Devem começar pelo terapeuta de referência por excelência, o médico que acompanha o seu filho(a). Outros técnicos especializados que também o façam. Devem procurar ajuda junto das estruturas que já existem na comunidade (na sua área de residência/região) – por exemplo, a RECOVERY IPSS, no Distrito de Braga (adultos)/Região Norte (Infância e Adolescência). Se tiverem algum problema em encontrar estruturas e ou respostas especializadas (infelizmente, são ainda em número reduzido e insuficiente) podem sempre contactar o Programa Nacional para a Saúde Mental da Direção-Geral de Saúde, o SNS24 (fundamental em tempos de pandemia) ou até uma instituição especializada, como por exemplo, a RECOVERY IPSS da qual sou presidente – ver mais em www.recovery.pt – que podemos apoiar na procura dessa solução junto dos organismos competentes públicos e/ou convencionados, assim como, federativos. O importante é passar a mensagem que devem procurar ajuda, sempre!

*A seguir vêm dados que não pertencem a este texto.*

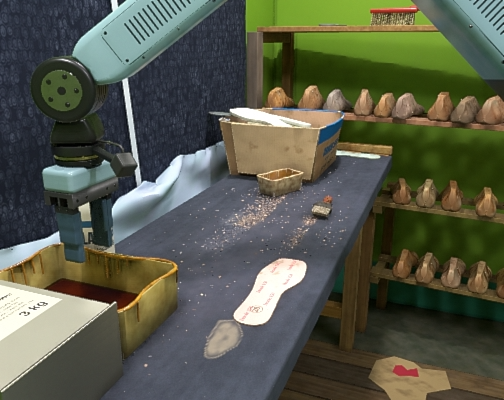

Quais os principais erros que se cometem, de um modo geral, ao lidar com estes doentes e estas famílias? O que é que todos deveríamos saber para que não se sintam à margem?
Como em tudo na Vida, não é só na Saúde Mental, um dos principais problemas reside no facto de teimarmos em tratarmos da mesma forma tudo e todos. Não, a verdadeira inclusão nasce da ideia de equidade. Equidade é diferente de igualdade. E a verdadeira equidade significa tratar de forma “igual” o que é “diferente”. Todos somos seres humanos (aqui iguais), todos temos direitos, liberdades e garantias que tem que ser respeitados (aqui precisamos de mais recursos para sermos todos “iguais”).
No âmbito deste tema que mensagem gostaria de deixar?
O recovery de pessoas com diagnóstico de esquizofrenia é possível de ser alcançado. Mediante o grau de autonomia e incapacidade psicossocial, é possível que muitos possam ganhar novamente o controlo sobre as suas vidas e alcançar novamente momentos de felicidade e realização pessoal, profissional, familiar e social.
Como diria Albert Camus “a verdadeira generosidade para com o futuro consiste em dar tudo ao presente”. O ser humano não é uma ilha isolada do resto do mundo, procure ajuda, sempre! Não estão sozinhos neste processo.